On July 8, the same day many of these stories appeared, Attorney General Richard Olney went to Gray Gables to help the president prepare his message on the repeal of the Silver Purchase Act for the special session of Congress. Olney had been trying to get an appointment with Cleveland for two weeks without success. He knew nothing of the president’s condition, and when he finally met with him at Gray Gables, he was shocked by what he saw:
[The president] had changed a great deal in appearance, lost a great deal of flesh, and his mouth was so stuffed with antiseptic wads that he could hardly articulate. The first utterance that I understood was something like this: “My God, Olney, they nearly killed me.” He did not talk much, was very depressed, and at that time acted, and I believe he felt, as if he did not expect to recover.
Grover handed Olney what he had written so far. It amounted to just twenty or thirty lines. “He was very depressed about the progress he was making and complained that his mind would not work, and, upon my suggestion that I might perhaps be of assistance, was evidently much relieved.” For the next two or three days, Olney stayed at Gray Gables, drafting a message that, he later claimed, “was approved by Mr. Cleveland practically as drawn.”*
Olney found the visit very distressing. He was now the only member of the cabinet besides Lamont who really knew what was going on. He was, of course, sworn to secrecy, and required, like everybody else privy to that information, to prevaricate. After he met with t
he president, Olney told reporters that “Mr. Cleveland was doing finely, was in good spirits, and apparently enjoying excellent health, and that his illness was all confined to his knee and foot.”
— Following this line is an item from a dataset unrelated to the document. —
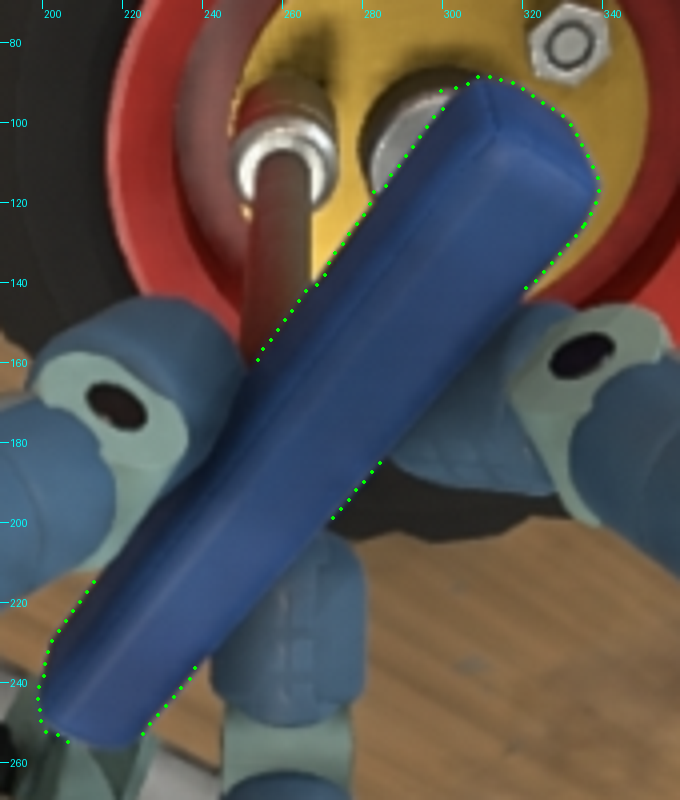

It was all balderdash. As Robert O’Brien revealed, the president was still bedridden as late as July 7. And according to Olney’s account, Cleveland was not yet fitted with a prosthetic device on July 8, presumably because his wound was not sufficiently healed. The president could barely speak and most certainly couldn’t eat solid foods. Olney’s account also confirms that Cleveland, a notorious workaholic, was still virtually incapable of executing his official duties.
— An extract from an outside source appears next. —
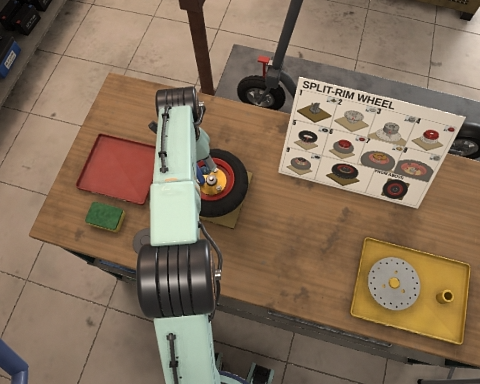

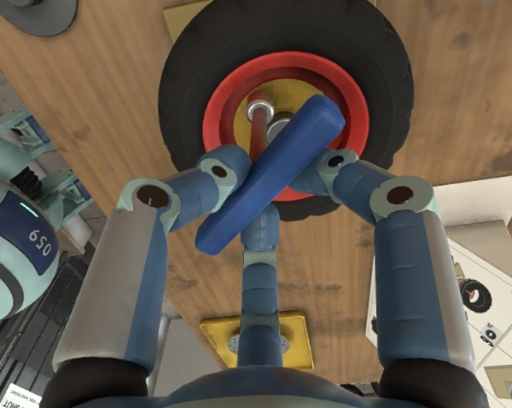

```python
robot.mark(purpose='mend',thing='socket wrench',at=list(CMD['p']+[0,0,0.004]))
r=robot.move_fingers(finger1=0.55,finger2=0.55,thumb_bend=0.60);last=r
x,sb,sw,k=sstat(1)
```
But Cleveland was blessed with a strong constitution and he recovered from the surgery with surprising swiftness. His kidney disease was not aggravated by the ether. He suffered no postoperative infections. Dr. Bryant was amazed by the rapidity with which his patient seemed to heal. On the afternoon of Monday, July 10, the president ventured out in public for the first time since the operation nine days earlier. Accompanied by Lamont and Bryant, he went fishing in his catboat, the Ruth. The party sailed about five miles down the bay and anchored off a small peninsula called Wings Neck. They spent several hours casting and were rewarded with a haul of scup, blackfish, and bass. As they were sailing for home, a boat filled with reporters caught up with them.
“What luck today?” one of the reporters shouted.